El mundo, la realidad, la sociedad, la historia... cada día se me asemejan más al ordenador en el que escribo: no tengo ni idea de cómo es por dentro, cómo está hecho y por qué funciona; pero sé cómo funciona. La única diferencia, decisiva, es que una máquina (y el ordenador no deja de serlo), hace aproximadamente lo que le indicamos, mientras que el mundo se conduce como le da la gana, al exclusivo dictado de unas leyes (en el caso de que existan), muy propias y muy ajenas a la voluntad de los humanos.
Hablando de voluntad, decía Zubiri, con su proverbial letra clara para hablar de lo borroso, que la historia es “una voluntad de ser” mantenida y proyectada en el decurso temporal. De su consecuencia, la historia debe de tener un sentido. ¿Cuál? En eso ya no es tan clara la letra de Zubiri, aunque el asunto continúe igual de borroso.

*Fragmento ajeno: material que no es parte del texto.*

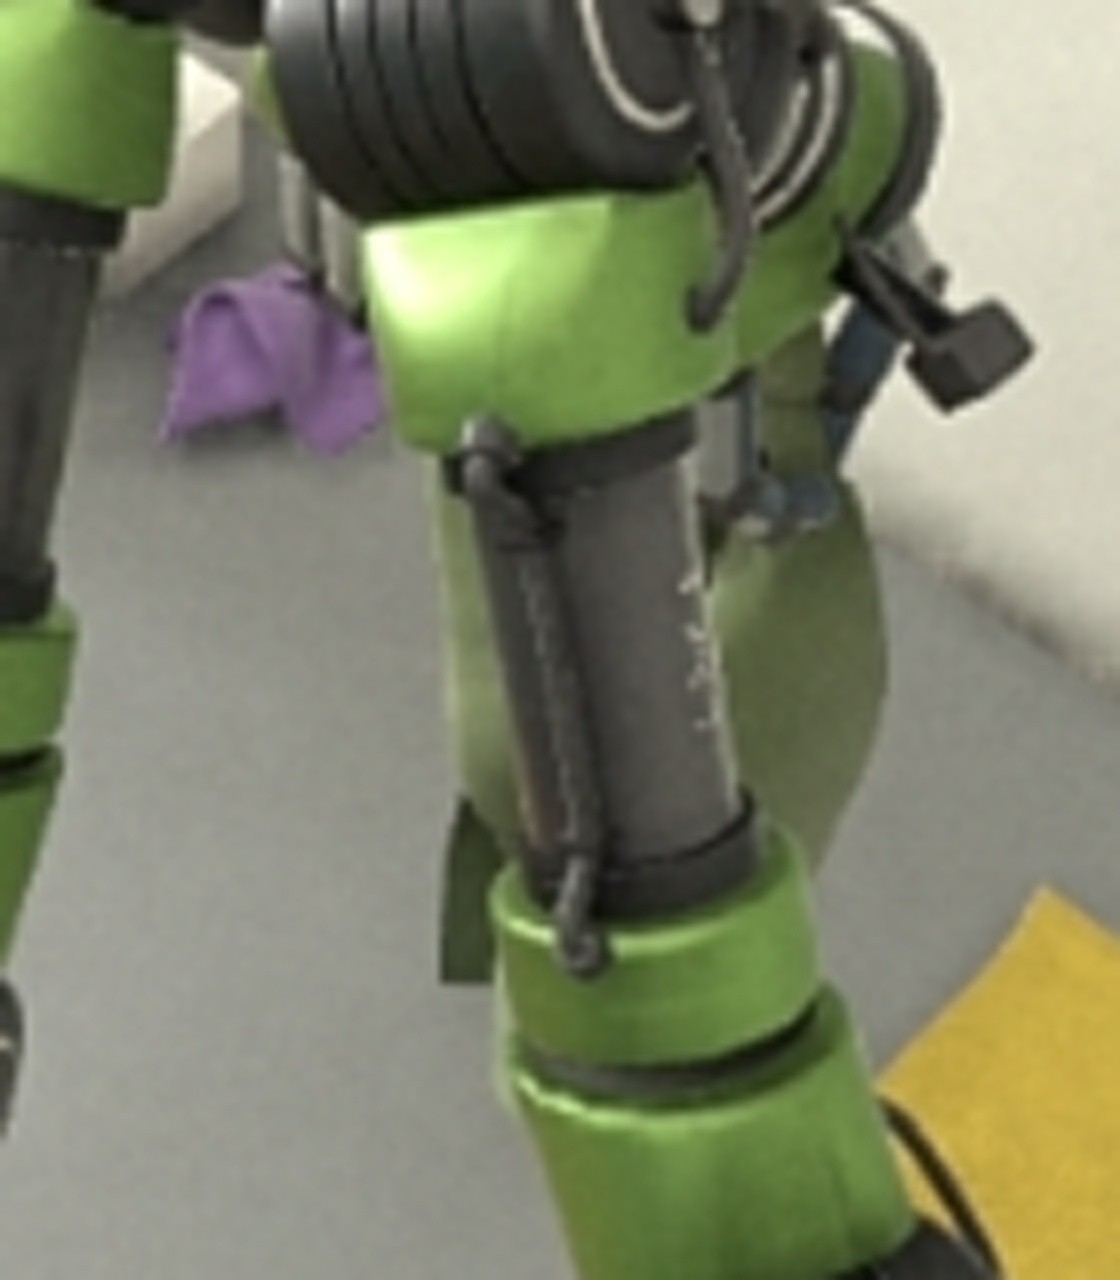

Al final, queda el remedio (o mejor dicho: el consuelo), de reconocer que a falta de un sentido evidente que vincule ambos términos, historia y voluntad, podemos declararnos partidarios, sin ninguna limitación, de una cierta forma de estar en la historia. Lo cual no resuelve nada, pero nos devuelve el beneficio de la estética como moral necesaria. Es muy posible que todo se resuma en el mismo enunciado: el mundo, la realidad, la sociedad, la historia... son, ante todo, una cuestión de formas.